- The Washington Times - Saturday, August 20, 2016

A handwritten list of 11 herbs and spices discovered in a scrapbook owned by Colonel Sanders’ second wife may be the top-secret “original recipe” that his Kentucky chicken franchise has kept under lock and key for the last several decades, the Chicago Tribune reported Friday.

Freelance reporter Jay Jones said he saw the recipe during a recent meeting in Corbin, Kentucky, with Joe Ledington, a 67-year-old retired teacher who worked as a kid for his uncle, Kentucky Fried Chicken founder “Colonel” Harland Sanders.

Mr. Jones was in town investigating Corbin’s fried chicken history for the Chicago Tribune when the local tourism office arranged for him to meet the legendary restaurateur’s nephew. Shortly after shaking hands, the journalist said Mr. Ledington began showing him the contents of an unassuming family photo album.

He said the scrapbook originally belonged to his late aunt, Claudia Ledington, who worked for Sanders and helped him launch the KFC empire in addition to to becoming the colonel’s second wife in the late 1940s. She died on New Year’s Eve 1996, and Mr. Ledington said he inherited the scrapbook when his sister passed around four years ago.

Along with various photographs and assorted clippings, the scrapbook reportedly contained a handwritten note on the back of the women’s last will and testament labeled “11 Spices — Mix With 2 Cups White Fl.” The Tribune published a photograph of the ingredients in Friday’s article.

“That is the original 11 herbs and spices that were supposed to be so secretive,” the colonel’s nephew said, according to the journalist.

Mr.
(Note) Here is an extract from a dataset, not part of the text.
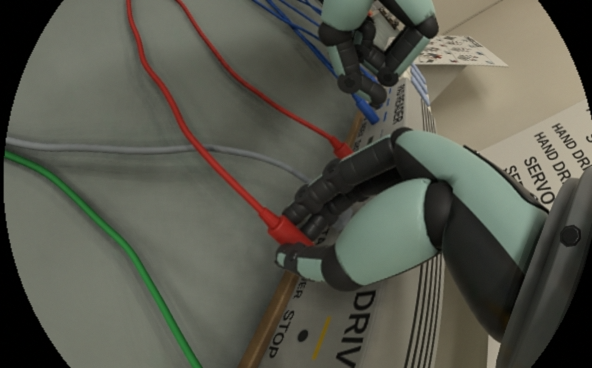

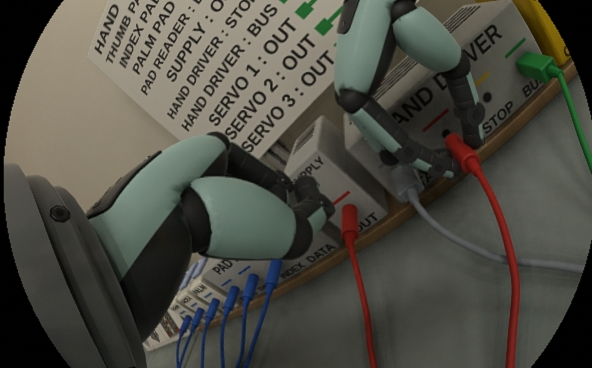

Ledington said he wasn’t sure who had written the note, but knew it was authentic because he worked for his uncle as a kid and blended the ingredients by hand.

“I mixed them over the top of the garage for years,” he recalled.

“The big thing we did was mix it with flour and bag it up and sell it to restaurants,” the nephew added. “Actually, my job was cutting up chickens and bagging up chicken mix. That’s what I did as a 10-, 11-, 12-year-old kid.”

Following the meeting, Mr. Ledington reluctantly acknowledged to a Tribune editor that he might have disclosed one of corporate America’s closely guarded trade secrets, then reportedly expressed uncertainty when asked again about its authenticity.

“It could be; I don’t know for sure,” he said, adding that the document hadn’t previously been displayed to the media.

When emailed a list the list of ingredients, a KFC spokesperson told the journalist that the recipe used to be written above the door of Sanders’ old diner, but today the company goes “to great lengths to protect such a sacred blend of herbs and spices.”

“Lots of people through the years have claimed to discover or figure out the secret recipe, but no one’s ever been right,” KFC said in a subsequent email.

The Tribune staff tried out the secret blend in tandem with the article’s publication and said the chicken they made “certainly tastes like KFC.”

As of 2012, Sanders’ original recipe was protected by a 2-foot-thick safe beneath KFC’s headquarters in Louisville, Kentucky, Bloomberg reported at the time.